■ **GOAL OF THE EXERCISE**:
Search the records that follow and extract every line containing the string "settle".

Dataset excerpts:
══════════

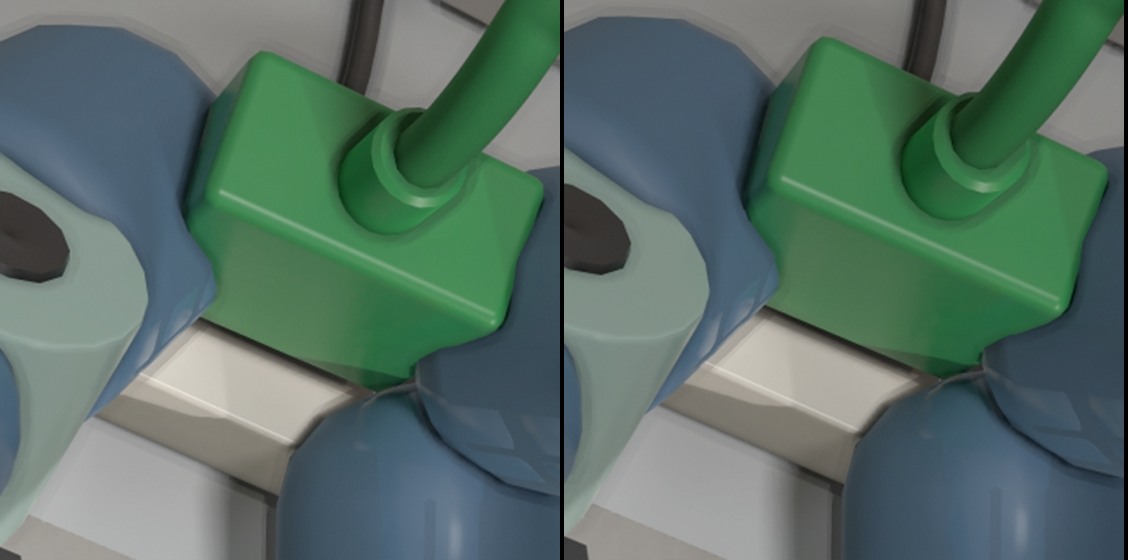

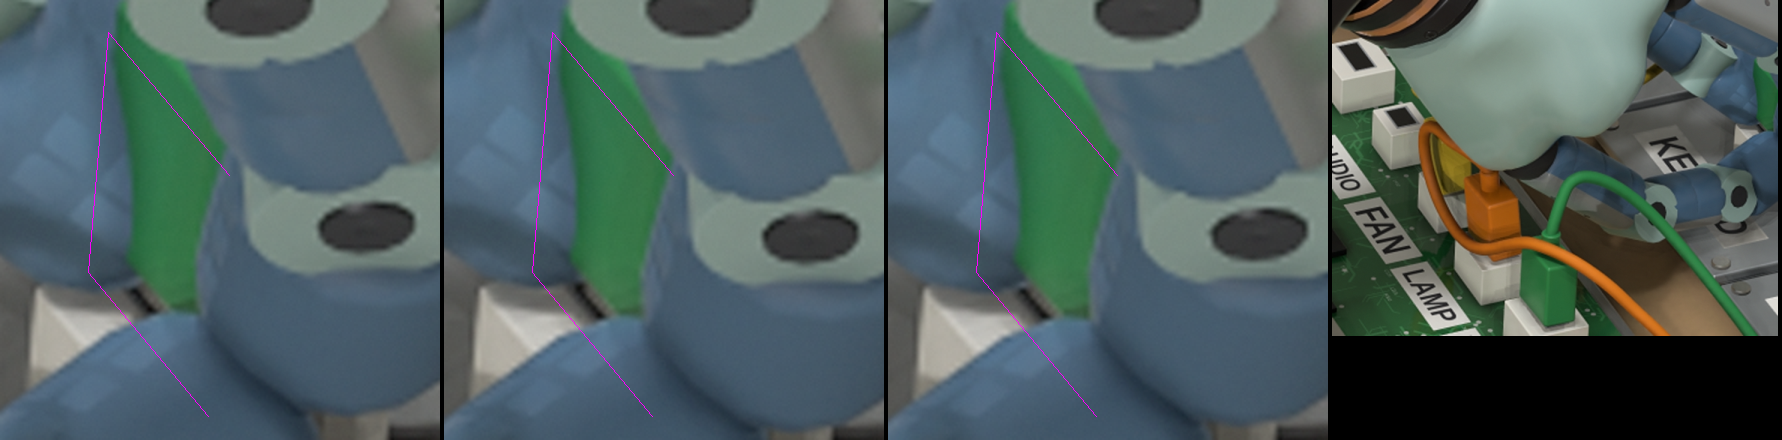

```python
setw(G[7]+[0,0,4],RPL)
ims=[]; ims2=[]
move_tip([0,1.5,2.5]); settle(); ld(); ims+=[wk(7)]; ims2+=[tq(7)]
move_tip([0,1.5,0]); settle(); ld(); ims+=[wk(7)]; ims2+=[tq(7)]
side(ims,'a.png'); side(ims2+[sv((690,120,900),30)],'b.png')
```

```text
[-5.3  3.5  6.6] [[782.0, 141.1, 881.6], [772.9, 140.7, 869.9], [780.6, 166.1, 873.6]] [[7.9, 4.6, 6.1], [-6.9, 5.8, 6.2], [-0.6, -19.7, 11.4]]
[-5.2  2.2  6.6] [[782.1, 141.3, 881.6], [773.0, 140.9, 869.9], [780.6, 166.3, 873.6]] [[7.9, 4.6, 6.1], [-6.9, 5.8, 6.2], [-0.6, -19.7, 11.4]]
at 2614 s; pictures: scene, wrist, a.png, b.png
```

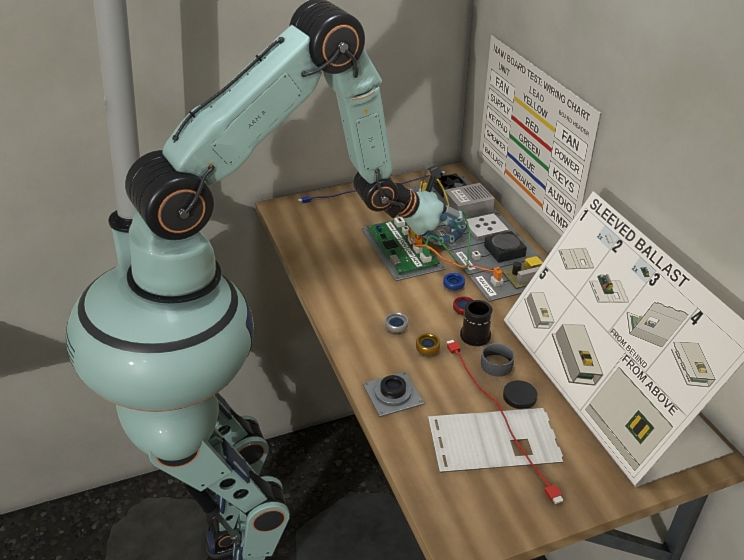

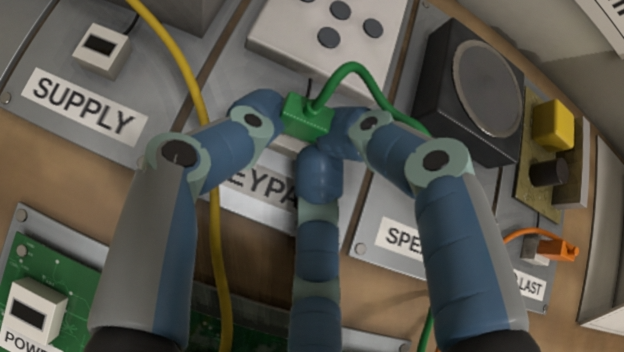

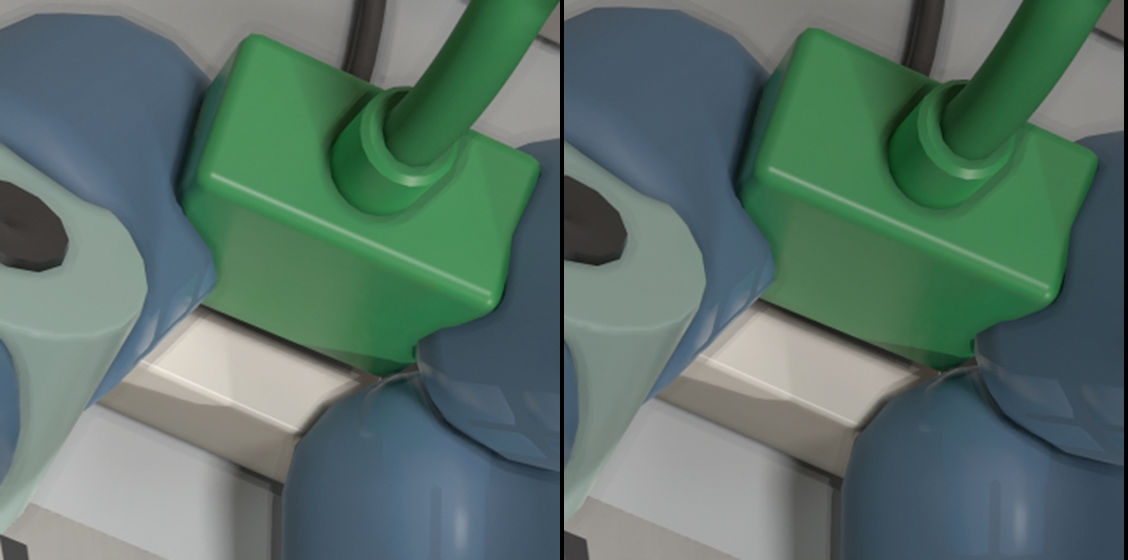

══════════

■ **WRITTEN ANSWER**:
move_tip([0,1.5,2.5]); settle(); ld(); ims+=[wk(7)]; ims2+=[tq(7)]
move_tip([0,1.5,0]); settle(); ld(); ims+=[wk(7)]; ims2+=[tq(7)]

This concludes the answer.